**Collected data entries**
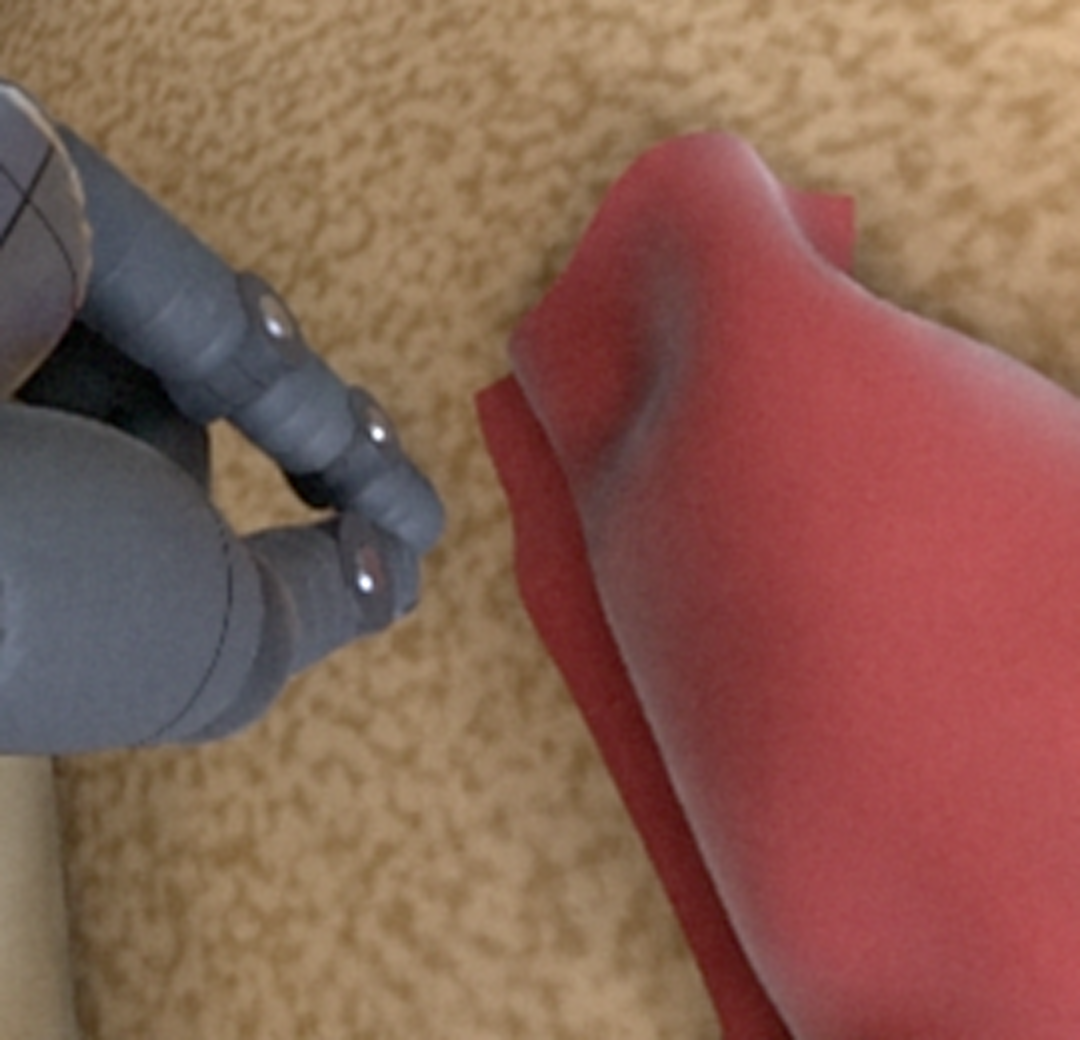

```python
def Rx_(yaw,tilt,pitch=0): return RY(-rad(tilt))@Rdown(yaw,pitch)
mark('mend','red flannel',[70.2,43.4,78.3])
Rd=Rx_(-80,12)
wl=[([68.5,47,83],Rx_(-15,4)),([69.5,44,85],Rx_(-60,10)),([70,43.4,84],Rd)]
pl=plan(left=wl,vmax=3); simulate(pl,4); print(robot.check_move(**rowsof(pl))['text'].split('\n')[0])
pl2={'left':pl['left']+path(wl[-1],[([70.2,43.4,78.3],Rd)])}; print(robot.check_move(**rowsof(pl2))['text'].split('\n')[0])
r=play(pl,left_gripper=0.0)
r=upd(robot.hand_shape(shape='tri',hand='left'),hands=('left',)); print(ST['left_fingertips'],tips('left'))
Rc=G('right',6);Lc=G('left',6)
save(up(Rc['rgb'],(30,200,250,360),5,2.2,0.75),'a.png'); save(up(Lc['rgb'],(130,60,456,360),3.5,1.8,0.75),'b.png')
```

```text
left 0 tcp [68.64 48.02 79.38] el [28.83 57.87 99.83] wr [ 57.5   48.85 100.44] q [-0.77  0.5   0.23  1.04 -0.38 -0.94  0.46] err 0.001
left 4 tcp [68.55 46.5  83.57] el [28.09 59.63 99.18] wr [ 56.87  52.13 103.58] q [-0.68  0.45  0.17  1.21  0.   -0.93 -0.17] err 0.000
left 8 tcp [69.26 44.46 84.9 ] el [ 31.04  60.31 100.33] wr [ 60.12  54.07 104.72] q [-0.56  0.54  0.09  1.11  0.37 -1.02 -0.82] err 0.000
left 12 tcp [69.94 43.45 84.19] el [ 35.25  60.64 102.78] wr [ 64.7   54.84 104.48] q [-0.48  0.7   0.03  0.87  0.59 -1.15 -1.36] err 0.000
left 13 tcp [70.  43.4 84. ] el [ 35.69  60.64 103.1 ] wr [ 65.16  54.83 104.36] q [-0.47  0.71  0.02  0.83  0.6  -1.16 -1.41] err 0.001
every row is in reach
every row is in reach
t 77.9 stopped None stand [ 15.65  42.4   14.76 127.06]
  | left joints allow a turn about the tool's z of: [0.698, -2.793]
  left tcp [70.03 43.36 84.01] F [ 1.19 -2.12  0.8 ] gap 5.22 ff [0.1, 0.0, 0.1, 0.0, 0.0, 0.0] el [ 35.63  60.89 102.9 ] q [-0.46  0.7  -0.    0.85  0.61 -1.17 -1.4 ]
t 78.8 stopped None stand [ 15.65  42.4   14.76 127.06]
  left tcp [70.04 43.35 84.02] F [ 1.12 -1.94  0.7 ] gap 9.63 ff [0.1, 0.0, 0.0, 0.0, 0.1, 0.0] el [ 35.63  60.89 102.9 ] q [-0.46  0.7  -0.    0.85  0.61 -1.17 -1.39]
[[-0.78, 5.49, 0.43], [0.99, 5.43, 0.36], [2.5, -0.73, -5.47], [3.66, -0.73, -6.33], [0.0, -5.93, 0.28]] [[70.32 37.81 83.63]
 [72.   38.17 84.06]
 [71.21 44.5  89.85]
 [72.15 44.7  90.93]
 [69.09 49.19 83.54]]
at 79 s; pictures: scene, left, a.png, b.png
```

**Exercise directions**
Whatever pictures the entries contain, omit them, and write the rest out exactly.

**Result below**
```python
def Rx_(yaw,tilt,pitch=0): return RY(-rad(tilt))@Rdown(yaw,pitch)
mark('mend','red flannel',[70.2,43.4,78.3])
Rd=Rx_(-80,12)
wl=[([68.5,47,83],Rx_(-15,4)),([69.5,44,85],Rx_(-60,10)),([70,43.4,84],Rd)]
pl=plan(left=wl,vmax=3); simulate(pl,4); print(robot.check_move(**rowsof(pl))['text'].split('\n')[0])
pl2={'left':pl['left']+path(wl[-1],[([70.2,43.4,78.3],Rd)])}; print(robot.check_move(**rowsof(pl2))['text'].split('\n')[0])
r=play(pl,left_gripper=0.0)
r=upd(robot.hand_shape(shape='tri',hand='left'),hands=('left',)); print(ST['left_fingertips'],tips('left'))
Rc=G('right',6);Lc=G('left',6)
save(up(Rc['rgb'],(30,200,250,360),5,2.2,0.75),'a.png'); save(up(Lc['rgb'],(130,60,456,360),3.5,1.8,0.75),'b.png')
```

```text
left 0 tcp [68.64 48.02 79.38] el [28.83 57.87 99.83] wr [ 57.5   48.85 100.44] q [-0.77  0.5   0.23  1.04 -0.38 -0.94  0.46] err 0.001
left 4 tcp [68.55 46.5  83.57] el [28.09 59.63 99.18] wr [ 56.87  52.13 103.58] q [-0.68  0.45  0.17  1.21  0.   -0.93 -0.17] err 0.000
left 8 tcp [69.26 44.46 84.9 ] el [ 31.04  60.31 100.33] wr [ 60.12  54.07 104.72] q [-0.56  0.54  0.09  1.11  0.37 -1.02 -0.82] err 0.000
left 12 tcp [69.94 43.45 84.19] el [ 35.25  60.64 102.78] wr [ 64.7   54.84 104.48] q [-0.48  0.7   0.03  0.87  0.59 -1.15 -1.36] err 0.000
left 13 tcp [70.  43.4 84. ] el [ 35.69  60.64 103.1 ] wr [ 65.16  54.83 104.36] q [-0.47  0.71  0.02  0.83  0.6  -1.16 -1.41] err 0.001
every row is in reach
every row is in reach
t 77.9 stopped None stand [ 15.65  42.4   14.76 127.06]
  | left joints allow a turn about the tool's z of: [0.698, -2.793]
  left tcp [70.03 43.36 84.01] F [ 1.19 -2.12  0.8 ] gap 5.22 ff [0.1, 0.0, 0.1, 0.0, 0.0, 0.0] el [ 35.63  60.89 102.9 ] q [-0.46  0.7  -0.    0.85  0.61 -1.17 -1.4 ]
t 78.8 stopped None stand [ 15.65  42.4   14.76 127.06]
  left tcp [70.04 43.35 84.02] F [ 1.12 -1.94  0.7 ] gap 9.63 ff [0.1, 0.0, 0.0, 0.0, 0.1, 0.0] el [ 35.63  60.89 102.9 ] q [-0.46  0.7  -0.    0.85  0.61 -1.17 -1.39]
[[-0.78, 5.49, 0.43], [0.99, 5.43, 0.36], [2.5, -0.73, -5.47], [3.66, -0.73, -6.33], [0.0, -5.93, 0.28]] [[70.32 37.81 83.63]
 [72.   38.17 84.06]
 [71.21 44.5  89.85]
 [72.15 44.7  90.93]
 [69.09 49.19 83.54]]
at 79 s; pictures: scene, left, a.png, b.png
```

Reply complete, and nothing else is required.